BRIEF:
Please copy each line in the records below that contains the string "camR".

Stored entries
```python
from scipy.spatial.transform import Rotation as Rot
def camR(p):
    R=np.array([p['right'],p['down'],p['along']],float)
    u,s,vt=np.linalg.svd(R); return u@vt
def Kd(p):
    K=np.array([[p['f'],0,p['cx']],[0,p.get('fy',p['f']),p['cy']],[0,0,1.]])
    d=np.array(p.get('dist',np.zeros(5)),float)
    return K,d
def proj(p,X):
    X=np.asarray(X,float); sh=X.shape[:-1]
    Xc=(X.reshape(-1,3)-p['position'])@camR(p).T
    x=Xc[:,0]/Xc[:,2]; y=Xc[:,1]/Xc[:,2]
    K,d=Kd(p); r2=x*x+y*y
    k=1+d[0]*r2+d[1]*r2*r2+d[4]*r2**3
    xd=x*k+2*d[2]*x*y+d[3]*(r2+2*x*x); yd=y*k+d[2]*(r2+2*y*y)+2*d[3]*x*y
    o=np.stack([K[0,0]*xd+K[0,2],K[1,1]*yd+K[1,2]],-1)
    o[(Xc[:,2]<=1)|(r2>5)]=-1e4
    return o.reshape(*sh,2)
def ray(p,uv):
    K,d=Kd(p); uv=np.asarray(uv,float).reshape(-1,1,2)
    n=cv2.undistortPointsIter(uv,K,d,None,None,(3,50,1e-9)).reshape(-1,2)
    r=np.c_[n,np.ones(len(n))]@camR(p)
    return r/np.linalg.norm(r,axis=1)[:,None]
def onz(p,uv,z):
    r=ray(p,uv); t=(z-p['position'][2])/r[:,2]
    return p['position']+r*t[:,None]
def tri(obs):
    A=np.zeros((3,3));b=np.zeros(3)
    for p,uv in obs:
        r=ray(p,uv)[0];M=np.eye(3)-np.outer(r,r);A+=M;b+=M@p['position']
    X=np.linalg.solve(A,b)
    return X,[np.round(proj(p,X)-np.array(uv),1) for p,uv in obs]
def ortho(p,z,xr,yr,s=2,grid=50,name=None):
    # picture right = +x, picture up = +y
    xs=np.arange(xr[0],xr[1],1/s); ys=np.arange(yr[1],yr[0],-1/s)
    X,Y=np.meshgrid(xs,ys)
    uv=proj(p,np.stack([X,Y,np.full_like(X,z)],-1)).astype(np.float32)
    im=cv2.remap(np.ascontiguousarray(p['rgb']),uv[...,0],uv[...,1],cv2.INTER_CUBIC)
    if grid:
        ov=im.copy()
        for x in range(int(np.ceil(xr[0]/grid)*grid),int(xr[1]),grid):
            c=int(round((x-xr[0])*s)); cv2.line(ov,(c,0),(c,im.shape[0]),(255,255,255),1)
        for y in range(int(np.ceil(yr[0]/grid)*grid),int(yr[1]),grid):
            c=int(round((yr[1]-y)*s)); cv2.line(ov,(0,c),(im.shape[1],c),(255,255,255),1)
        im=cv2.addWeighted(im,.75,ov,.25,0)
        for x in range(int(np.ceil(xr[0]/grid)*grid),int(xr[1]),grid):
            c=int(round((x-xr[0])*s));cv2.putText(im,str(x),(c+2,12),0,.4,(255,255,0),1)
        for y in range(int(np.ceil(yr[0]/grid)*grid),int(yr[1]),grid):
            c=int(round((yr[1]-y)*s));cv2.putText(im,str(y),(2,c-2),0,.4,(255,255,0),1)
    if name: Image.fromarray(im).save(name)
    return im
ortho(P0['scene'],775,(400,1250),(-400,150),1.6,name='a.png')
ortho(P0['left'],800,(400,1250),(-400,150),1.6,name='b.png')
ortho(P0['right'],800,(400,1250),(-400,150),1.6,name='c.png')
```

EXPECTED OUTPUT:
def camR(p):
    Xc=(X.reshape(-1,3)-p['position'])@camR(p).T
    r=np.c_[n,np.ones(len(n))]@camR(p)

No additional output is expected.